Im Rahmen unseres Geschichtsunterrichtes haben wir, der Jahrgang 10, einen Tagesausflug zur Gedenkstätte des ehemaligen Konzentrationslagers Buchenwald unternommen. Der Tag war für mich eine sehr eindrückliche aber zugleich auch nachdenklich stimmende Erfahrung, die mir die Geschichte des Nationalsozialismus noch einmal anders als im Unterricht nahegebracht hat.
Zu Beginn unseres Besuches bekamen wir eine Führung. Diese begann zunächst in einem Raum, in dem wir eine kleine Einführung in die Thematik erhielten. Außerdem wurden uns Zeichnungen der ehemaligen Insassen gezeigt. In Gruppen haben wir diese Bilder betrachtet und interpretiert. Meiner Meinung nach hat man dadurch einen sehr persönlichen Einblick in die Gefühle und Gedanken der Häftlinge bekommen, was ich besonders interessant fand. Anders als Berichte oder Texte haben diese Bilder auf eine eindringliche Weise gezeigt, wie die Menschen das Leben im Lager empfunden haben.
Anschließend führte unsere Gruppenleiterin uns über das Gelände und erklärte viele Hintergründe zur Geschichte des Lagers sowie zum Alltag der Häftlinge. Unterstützt wurden diese Informationen durch reale Bilder und Berichte, die uns zusätzlich gezeigt wurden. Ich empfand es als besonders eindrücklich die Orte des Geschehens selbst zu sehen, während wir gleichzeitig erfuhren, was dort passiert ist.

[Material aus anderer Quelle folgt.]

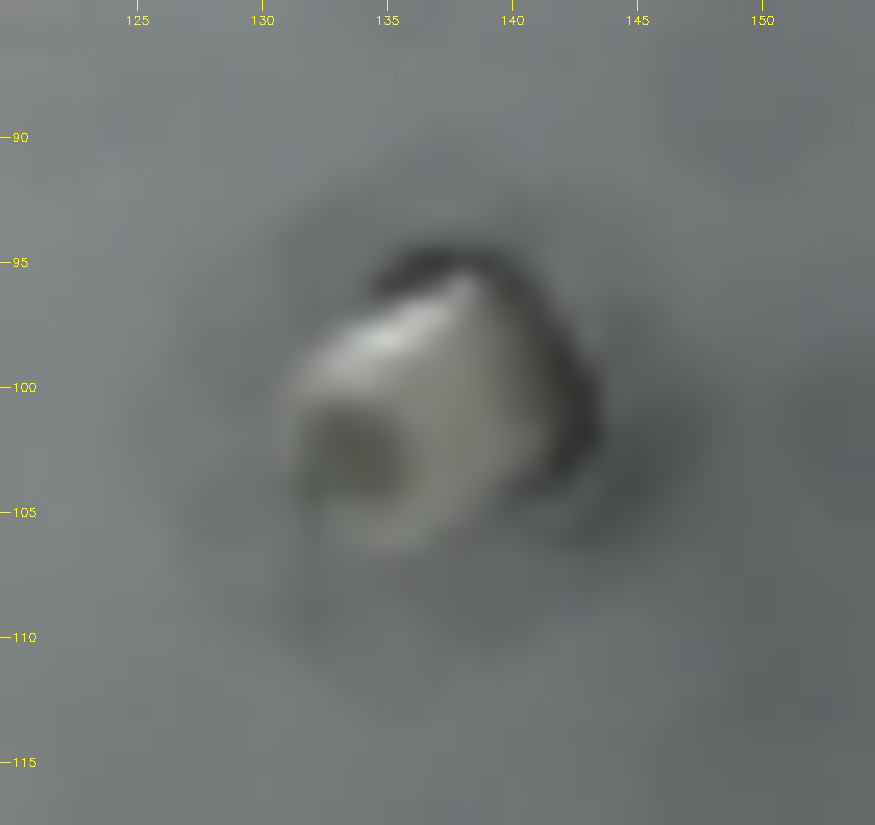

Während der Führung sahen wir unter anderem das Eingangstor des Lagers mit der Inschrift „Jedem das Seine“. Da ich die Bedeutung dieses Satzes vorher nicht kannte, fand ich die Erklärung dazu umso erschreckender, weil mir dabei bewusst wurde, wie zynisch die Botschaft in diesem Zusammenhang war. Die Überreste des Geländes und die verschiedenen Orte haben mir sehr geholfen, mir diese Zeit bildlich besser vorzustellen. Umso mehr fand ich es deshalb schade, dass nach der Befreiung der Häftlinge durch die Amerikaner ein großer Teil des Geländes abgebaut wurde.
Am Ende unseres Ausfluges hatten wir noch Zeit, das Gelände eigenständig anzuschauen oder auch das Museum zu besuchen, in dem originale Gegenstände der Häftlinge ausgestellt sind. Diese Zeit war meiner Meinung nach wichtig, um die Eindrücke in Ruhe auf sich wirken zu lassen. In dem Museum haben mich besonders die persönlichen Gegenstände, wie Kleidungsstücke oder Schüsseln, beeindruckt, da sie gezeigt haben, dass hinter den vielen Opfern einzelne Menschen mit eigenen Geschichten und Leben standen, die jedoch zu einer Gruppe gemacht wurden.
Insgesamt war der Besuch in Buchenwald für mich eine sehr wichtige und prägende Erfahrung. Vor allem hat der Besuch mich zum Nachdenken angeregt. Solche Besuche sind meiner Meinung nach sehr wichtig, damit die Erinnerung an diese Zeit erhalten bleibt und wir aus der Vergangenheit lernen, um zu verhindern, dass sich solche Verbrechen wiederholen.